By STEVEN NALLEY
educ@starkvilledailynews.com [2]
Mississippi State University will host two open forums on a proposal to become a tobacco-free campus at 11 a.m. Wednesday and 2 p.m. Thursday in the Colvard Student Union’s Foster Ballroom Salon U.
The forum of MSU officials includes student affairs vice president Bill Kibler, MSU Health Services Executive Director Robert Collins, psychology associate professor Robert McMillan, health education and wellness director Joyce Yates, and tobacco cessation health specialist JuLeigh Baker. The officials will provide information and receive input on Kibler’s proposed policy revision that would end tobacco use on campus by August 2014.
The proposal must still go through staff reviews before going to MSU’s executive council for final discussion and recommendation to MSU President Mark Keenum, who would then be able to sign and approve the proposal. In the interim between the proposal’s passage and August 2014, the proposal calls for an extensive publicity campaign — helping students, faculty and staff make the transition through promotion of tobacco use cessation programs — as well as an interim policy revision that would designate specific areas for tobacco use near buildings to reduce second-hand smoke near building entrances.
Yates said the forum will follow a question-and-answer panel format, and the goal is to have an open discussion for students, faculty, staff and the community at large.
“We want to answer anything we can to enlighten people about what a tobacco-free campus is,” Yates said. “We just want to have a forum where a positive discussion can be carried on.

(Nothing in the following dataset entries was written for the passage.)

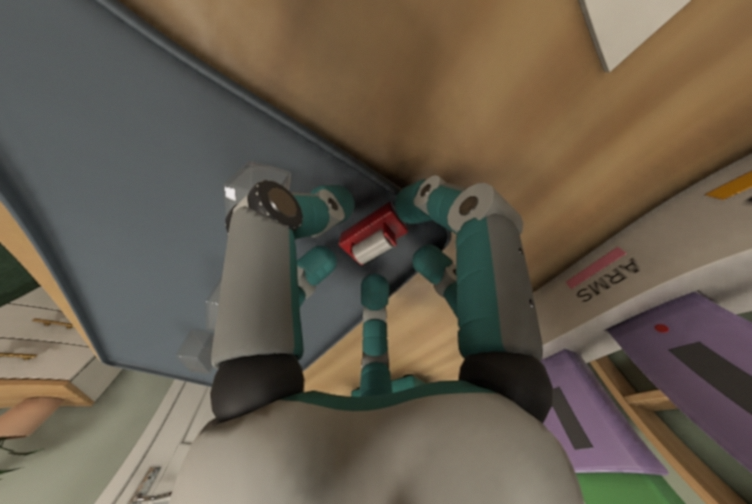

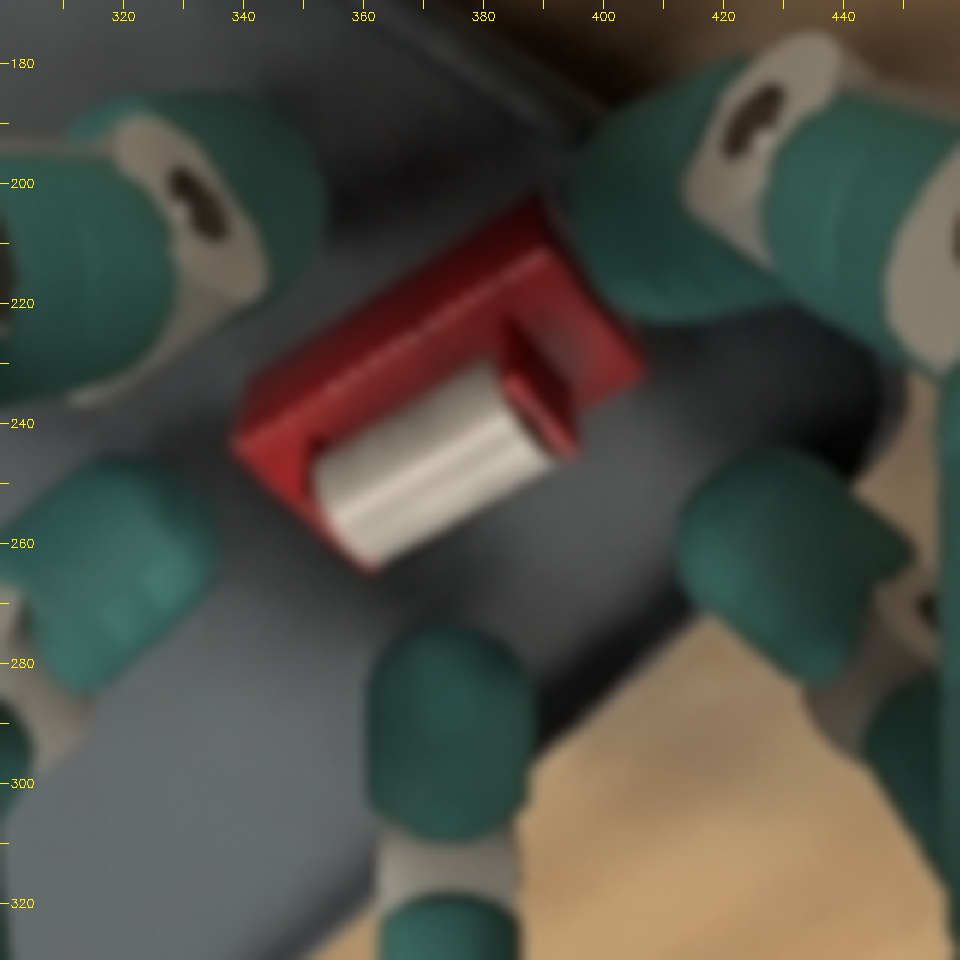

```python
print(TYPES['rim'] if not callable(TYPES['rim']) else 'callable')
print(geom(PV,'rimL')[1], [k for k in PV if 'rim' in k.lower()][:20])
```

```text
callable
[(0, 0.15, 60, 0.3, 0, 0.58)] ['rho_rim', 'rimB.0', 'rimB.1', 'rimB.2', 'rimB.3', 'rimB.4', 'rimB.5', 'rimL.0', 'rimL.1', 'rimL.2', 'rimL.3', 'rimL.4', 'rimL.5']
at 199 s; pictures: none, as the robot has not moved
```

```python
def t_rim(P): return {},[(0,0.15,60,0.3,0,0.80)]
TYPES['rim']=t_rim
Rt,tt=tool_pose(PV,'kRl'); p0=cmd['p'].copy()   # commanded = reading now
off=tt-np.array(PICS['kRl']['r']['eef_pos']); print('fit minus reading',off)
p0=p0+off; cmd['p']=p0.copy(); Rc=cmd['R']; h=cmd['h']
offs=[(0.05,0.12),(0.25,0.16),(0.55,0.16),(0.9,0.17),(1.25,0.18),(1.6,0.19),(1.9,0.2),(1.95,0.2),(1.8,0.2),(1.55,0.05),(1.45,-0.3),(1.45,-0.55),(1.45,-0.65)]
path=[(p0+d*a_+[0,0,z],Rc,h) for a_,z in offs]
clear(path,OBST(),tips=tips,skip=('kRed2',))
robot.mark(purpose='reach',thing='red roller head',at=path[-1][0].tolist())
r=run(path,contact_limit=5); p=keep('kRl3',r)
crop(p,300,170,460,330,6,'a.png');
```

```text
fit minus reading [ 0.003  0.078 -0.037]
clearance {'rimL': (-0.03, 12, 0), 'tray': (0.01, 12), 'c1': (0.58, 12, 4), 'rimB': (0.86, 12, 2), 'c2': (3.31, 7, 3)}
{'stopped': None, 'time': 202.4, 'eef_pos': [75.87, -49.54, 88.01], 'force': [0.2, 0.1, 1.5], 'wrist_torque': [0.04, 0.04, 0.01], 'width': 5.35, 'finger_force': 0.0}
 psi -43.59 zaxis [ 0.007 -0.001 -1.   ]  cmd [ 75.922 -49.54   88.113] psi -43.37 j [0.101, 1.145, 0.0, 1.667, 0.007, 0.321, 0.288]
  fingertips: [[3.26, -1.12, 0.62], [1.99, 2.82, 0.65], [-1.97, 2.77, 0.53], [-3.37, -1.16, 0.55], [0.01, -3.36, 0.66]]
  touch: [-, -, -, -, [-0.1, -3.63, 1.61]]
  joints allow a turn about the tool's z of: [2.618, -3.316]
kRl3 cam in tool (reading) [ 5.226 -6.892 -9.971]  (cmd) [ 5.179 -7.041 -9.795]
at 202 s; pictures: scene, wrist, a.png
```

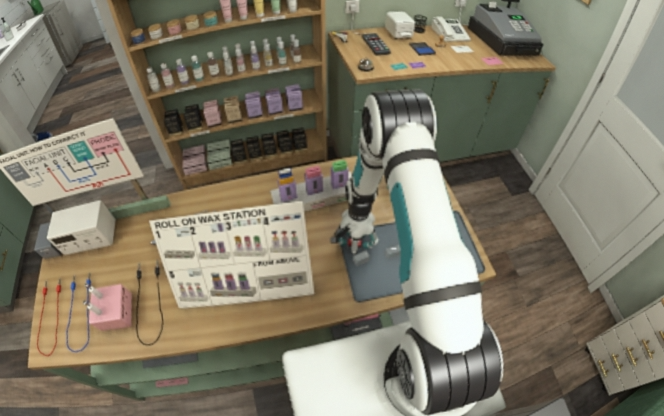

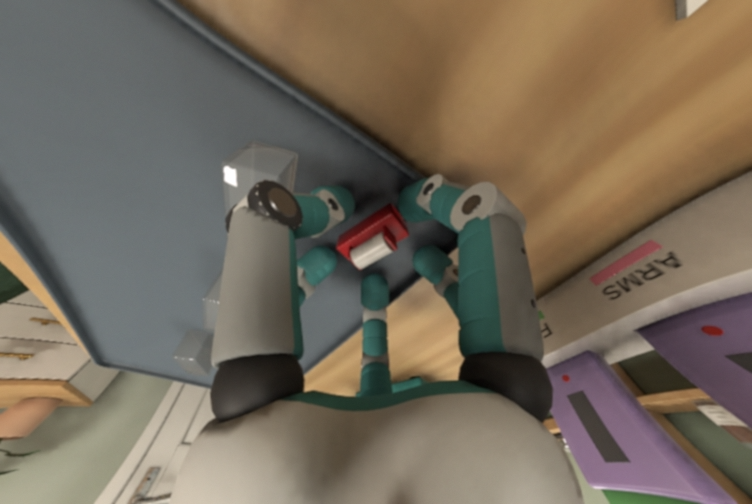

We’re trying to present it at two different times to meet (the needs of) people who have different schedules.”
McMillan joins the panel as project director of the National Social Climate Survey of Tobacco Control and a member of an MSU task force whose research went into Kibler’s proposal. He said if MSU becomes a tobacco-free campus, it will join several others, including the University of Arkansas, the University of Kentucky and the University of Mississippi.
“Lots of places are already doing this,” McMillan said. “We have a (tobacco) policy that is several years old now that falls behind what several campuses across the U.S. are doing.”

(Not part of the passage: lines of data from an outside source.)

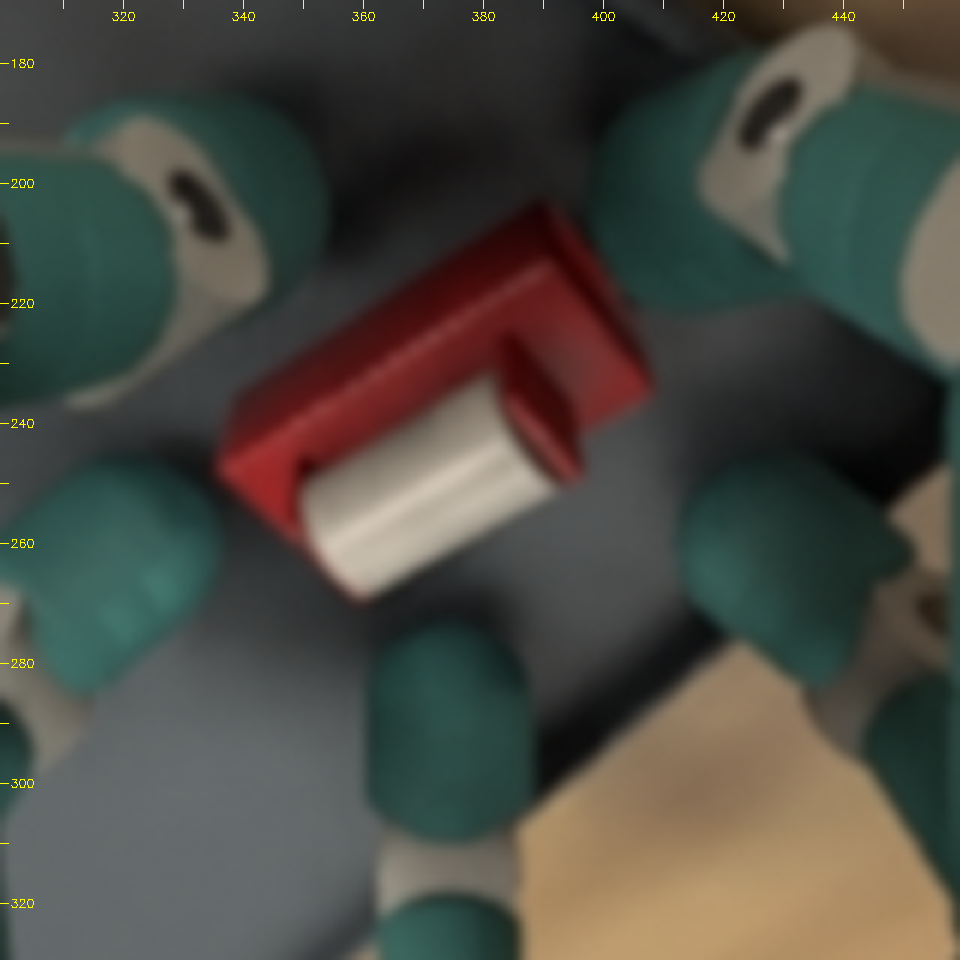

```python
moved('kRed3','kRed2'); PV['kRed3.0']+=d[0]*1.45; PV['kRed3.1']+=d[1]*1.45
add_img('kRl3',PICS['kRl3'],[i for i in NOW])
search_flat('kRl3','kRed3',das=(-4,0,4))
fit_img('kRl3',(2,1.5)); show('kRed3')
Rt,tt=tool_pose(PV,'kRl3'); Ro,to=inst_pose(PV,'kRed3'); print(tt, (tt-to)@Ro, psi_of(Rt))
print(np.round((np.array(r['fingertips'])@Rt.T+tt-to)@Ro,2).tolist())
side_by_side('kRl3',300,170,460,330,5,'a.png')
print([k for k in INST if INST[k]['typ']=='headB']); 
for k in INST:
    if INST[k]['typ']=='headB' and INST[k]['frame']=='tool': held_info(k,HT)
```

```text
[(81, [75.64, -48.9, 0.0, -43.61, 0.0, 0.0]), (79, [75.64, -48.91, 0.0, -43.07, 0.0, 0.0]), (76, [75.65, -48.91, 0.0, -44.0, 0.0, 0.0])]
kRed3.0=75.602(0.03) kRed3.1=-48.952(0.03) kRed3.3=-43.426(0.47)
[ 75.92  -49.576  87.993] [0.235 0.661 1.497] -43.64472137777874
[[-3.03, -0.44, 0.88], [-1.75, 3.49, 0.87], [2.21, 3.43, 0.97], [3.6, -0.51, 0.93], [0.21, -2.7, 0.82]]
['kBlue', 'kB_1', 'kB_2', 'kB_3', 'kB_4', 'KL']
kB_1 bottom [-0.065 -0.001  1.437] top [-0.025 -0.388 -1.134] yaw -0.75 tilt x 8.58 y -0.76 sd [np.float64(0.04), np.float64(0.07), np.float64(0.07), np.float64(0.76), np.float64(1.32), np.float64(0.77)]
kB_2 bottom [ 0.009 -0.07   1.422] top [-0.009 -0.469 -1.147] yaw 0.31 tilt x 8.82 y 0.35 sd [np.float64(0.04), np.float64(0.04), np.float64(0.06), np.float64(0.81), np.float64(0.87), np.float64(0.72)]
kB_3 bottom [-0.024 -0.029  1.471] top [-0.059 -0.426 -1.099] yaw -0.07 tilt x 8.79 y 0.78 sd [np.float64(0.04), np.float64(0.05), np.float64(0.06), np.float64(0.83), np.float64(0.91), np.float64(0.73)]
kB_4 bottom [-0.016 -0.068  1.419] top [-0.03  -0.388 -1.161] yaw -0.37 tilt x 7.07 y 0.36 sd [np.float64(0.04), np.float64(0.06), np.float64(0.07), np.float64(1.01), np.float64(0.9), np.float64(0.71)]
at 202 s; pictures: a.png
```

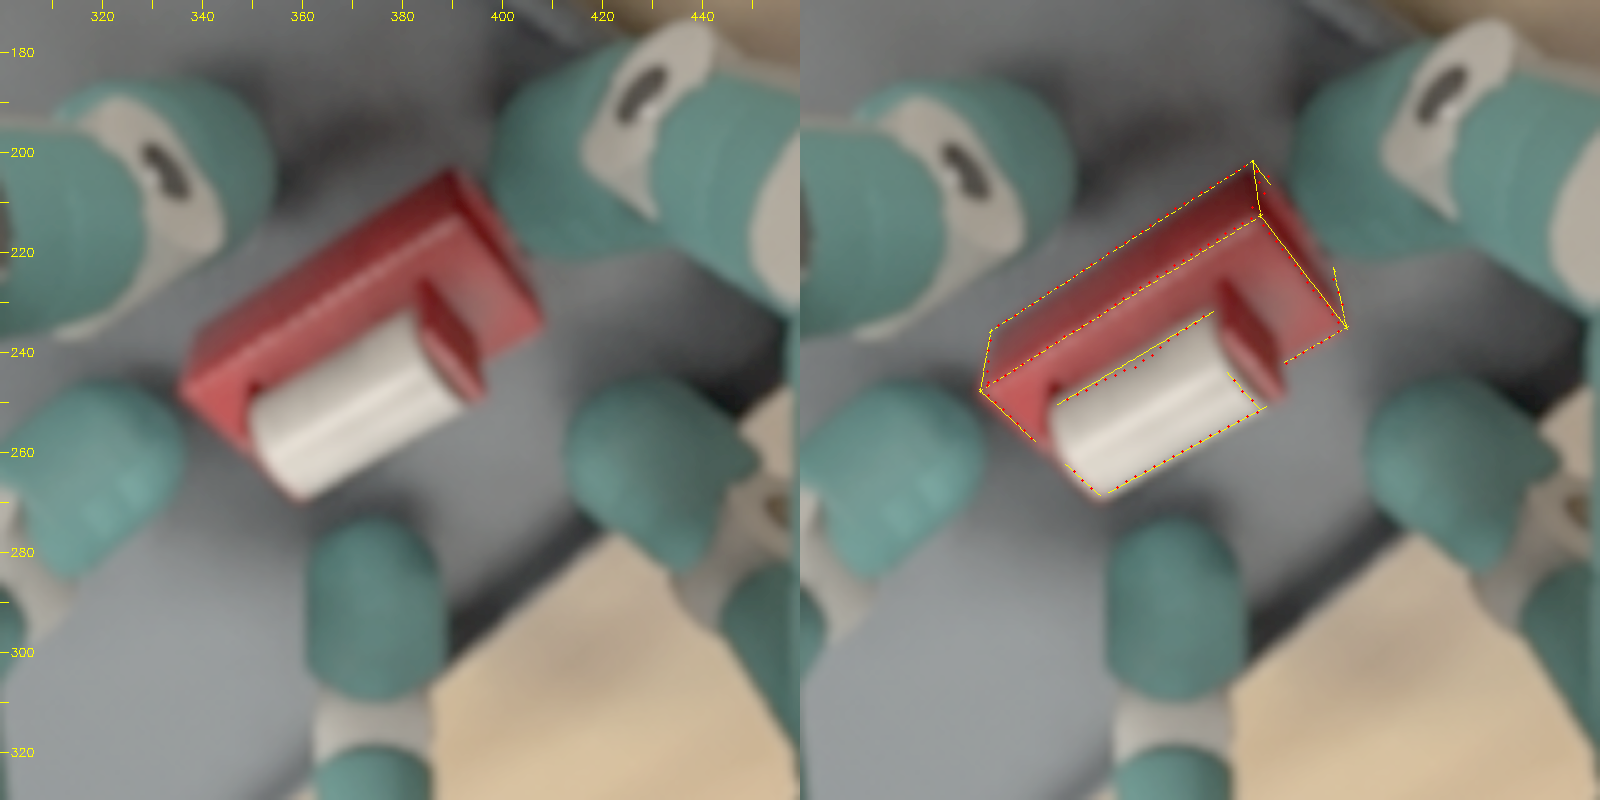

Former Ward 1 Alderman Sumner Davis said McMillan also played a leadership role in advocating Starkville’s citywide smoking ban in 2006. McMillan said Metcalfe and Mayersville passed citywide smoking bans before Starkville did, but Starkville’s ban has done much to inspire similar bans in other, larger Mississippi cities in the years since.

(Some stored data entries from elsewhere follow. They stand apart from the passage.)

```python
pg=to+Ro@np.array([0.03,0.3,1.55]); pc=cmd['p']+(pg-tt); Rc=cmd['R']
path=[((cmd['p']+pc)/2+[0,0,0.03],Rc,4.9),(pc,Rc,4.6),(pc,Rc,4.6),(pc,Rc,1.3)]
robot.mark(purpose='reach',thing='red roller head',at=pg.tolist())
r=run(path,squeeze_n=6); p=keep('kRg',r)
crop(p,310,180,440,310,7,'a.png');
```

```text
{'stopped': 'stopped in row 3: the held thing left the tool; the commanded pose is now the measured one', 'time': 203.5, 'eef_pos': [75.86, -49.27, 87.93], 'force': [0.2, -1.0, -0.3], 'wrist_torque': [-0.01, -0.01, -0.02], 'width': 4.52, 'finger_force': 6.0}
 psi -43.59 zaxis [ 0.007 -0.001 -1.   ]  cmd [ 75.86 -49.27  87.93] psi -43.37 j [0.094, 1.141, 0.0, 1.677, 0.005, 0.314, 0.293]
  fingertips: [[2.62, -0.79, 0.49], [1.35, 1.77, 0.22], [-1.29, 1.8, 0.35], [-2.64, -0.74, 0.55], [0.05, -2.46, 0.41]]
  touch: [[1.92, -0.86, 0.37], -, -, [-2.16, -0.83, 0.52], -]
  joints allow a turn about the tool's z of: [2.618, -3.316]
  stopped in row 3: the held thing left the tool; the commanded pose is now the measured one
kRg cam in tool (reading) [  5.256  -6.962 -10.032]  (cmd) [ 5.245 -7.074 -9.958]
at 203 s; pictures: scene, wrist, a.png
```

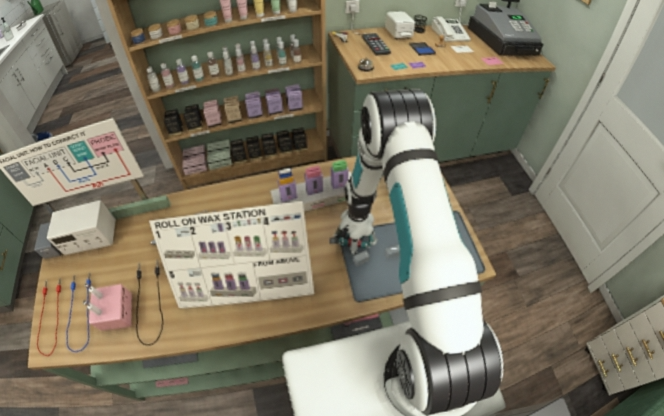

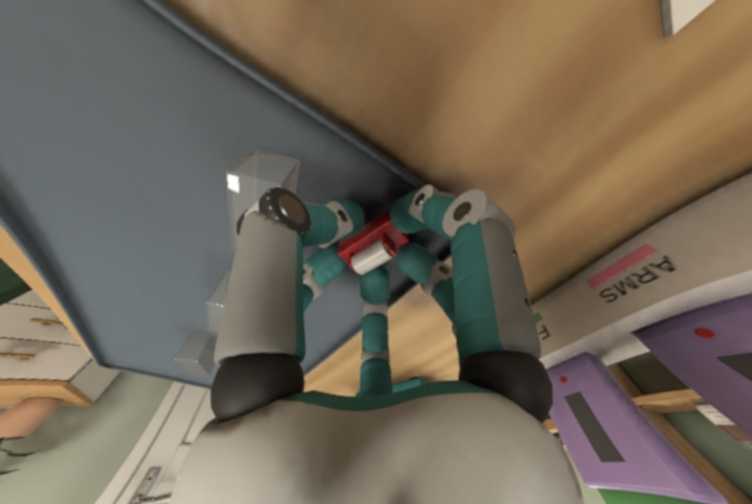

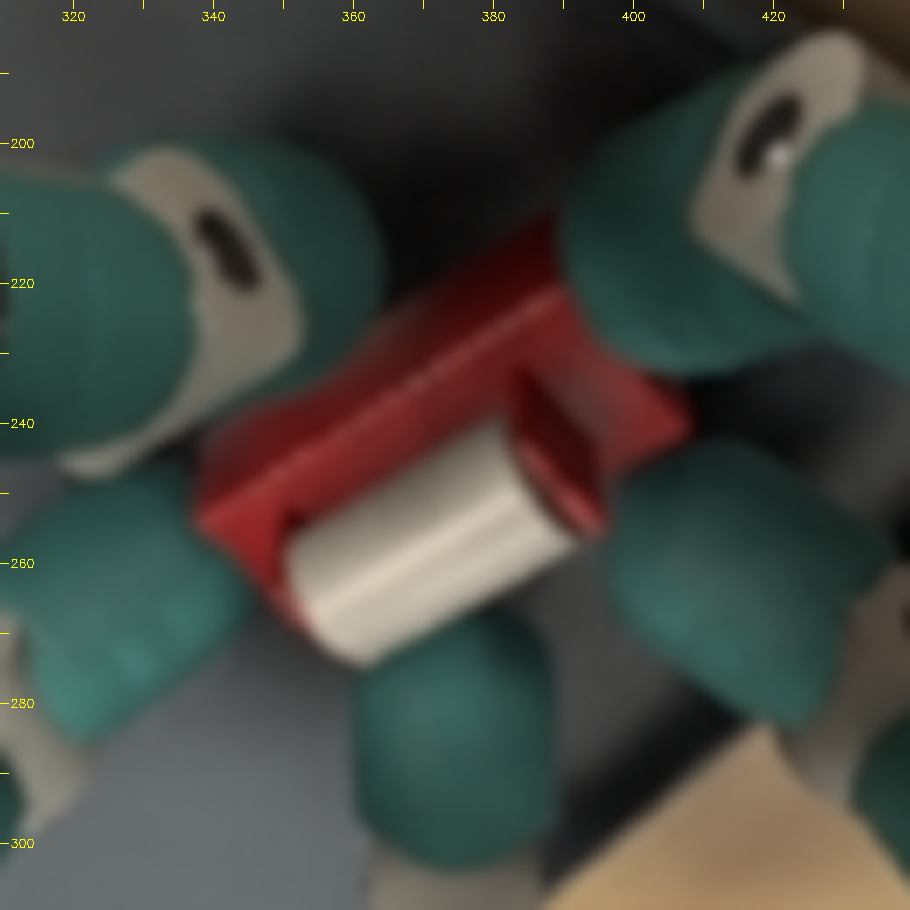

“It really wasn’t until Starkville passed ours that we started seeing a domino effect,” McMillan said.
The indoor smoking ban in Starkville has shown that other similar measures can work elsewhere, Davis said. Vigorous debate preceded the ban’s passage, he said, but the ban has not been as contentious after its passage.
“A lot of restaurant owners (in particular) were worried about how it would impact their business,” Davis said. “They did not want to be the bad guys ... enforcing this. (So the board of aldermen decided) it would not fall on them; they just had to inform patrons. After it passed, it was a really smooth transition. The patrons complied. To my knowledge, we have not had any issues with enforcement of it.”